Remember though, that the healthy fats don’t come from processed foods. Many of processed fats are chemically unstable and are prone to oxidation, which produces the bad guys, free radicals. These processed fats include the hydrogenated ones which have been heated and chemically altered to preserve their shelf life. These are responsible for many chronic diseases and premature aging of our body’s cells. Also important is to avoid all genetically modified fat sources such as corn oil, canola, soybean oil and margarine. so, what can we eat?
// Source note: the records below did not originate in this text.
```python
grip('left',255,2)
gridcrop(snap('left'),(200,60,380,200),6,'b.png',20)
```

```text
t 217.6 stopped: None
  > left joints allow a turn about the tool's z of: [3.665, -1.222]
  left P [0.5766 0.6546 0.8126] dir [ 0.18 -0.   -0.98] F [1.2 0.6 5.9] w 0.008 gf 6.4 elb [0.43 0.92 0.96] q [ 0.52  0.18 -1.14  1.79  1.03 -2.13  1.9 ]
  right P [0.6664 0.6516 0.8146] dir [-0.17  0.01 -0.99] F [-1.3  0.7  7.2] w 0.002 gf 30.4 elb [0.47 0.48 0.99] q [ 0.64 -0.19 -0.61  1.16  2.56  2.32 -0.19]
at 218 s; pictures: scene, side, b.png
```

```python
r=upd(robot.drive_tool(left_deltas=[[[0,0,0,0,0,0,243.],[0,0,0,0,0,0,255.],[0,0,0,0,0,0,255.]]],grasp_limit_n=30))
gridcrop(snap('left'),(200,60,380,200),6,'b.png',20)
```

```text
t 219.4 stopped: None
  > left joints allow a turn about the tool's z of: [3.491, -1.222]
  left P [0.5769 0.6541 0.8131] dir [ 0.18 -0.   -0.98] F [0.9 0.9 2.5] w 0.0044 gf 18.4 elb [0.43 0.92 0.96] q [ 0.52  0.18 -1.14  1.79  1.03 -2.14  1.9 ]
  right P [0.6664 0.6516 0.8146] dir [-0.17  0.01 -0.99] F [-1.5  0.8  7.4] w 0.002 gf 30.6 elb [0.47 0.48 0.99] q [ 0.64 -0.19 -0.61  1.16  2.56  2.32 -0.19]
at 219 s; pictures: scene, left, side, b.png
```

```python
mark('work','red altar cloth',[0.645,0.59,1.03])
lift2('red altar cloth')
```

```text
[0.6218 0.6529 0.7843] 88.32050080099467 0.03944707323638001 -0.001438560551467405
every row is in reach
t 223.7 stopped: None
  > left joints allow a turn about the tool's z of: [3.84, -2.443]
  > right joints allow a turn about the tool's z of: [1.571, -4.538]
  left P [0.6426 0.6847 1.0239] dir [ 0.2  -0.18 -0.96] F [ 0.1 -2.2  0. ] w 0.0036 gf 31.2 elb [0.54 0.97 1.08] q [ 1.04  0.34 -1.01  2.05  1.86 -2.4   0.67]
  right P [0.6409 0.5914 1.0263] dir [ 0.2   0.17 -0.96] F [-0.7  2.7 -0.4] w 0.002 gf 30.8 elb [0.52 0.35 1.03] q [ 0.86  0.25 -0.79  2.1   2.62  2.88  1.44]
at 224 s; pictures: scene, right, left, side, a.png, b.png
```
Healthy Sources of Healthy Fats

We need plant and animal derived fats for optimal health. Examples of plant and vegetable sources are extra virgin olive oil, coconut oil and organic butter. Also high in omega-3s are raw seeds and nuts: sunflower seeds, sesame seeds, pumpkin seeds and almonds.

Good animal based sources are grass-fed beef, free range chicken and eggs and fresh sea food from the ocean and not farmed. These fish are fed unnatural diets which affects the nutrients in the foods produced from them.

Also, be sure to avoid any GMO (genetically modified organisms). Check the labels carefully to find those that have been genetically engineered.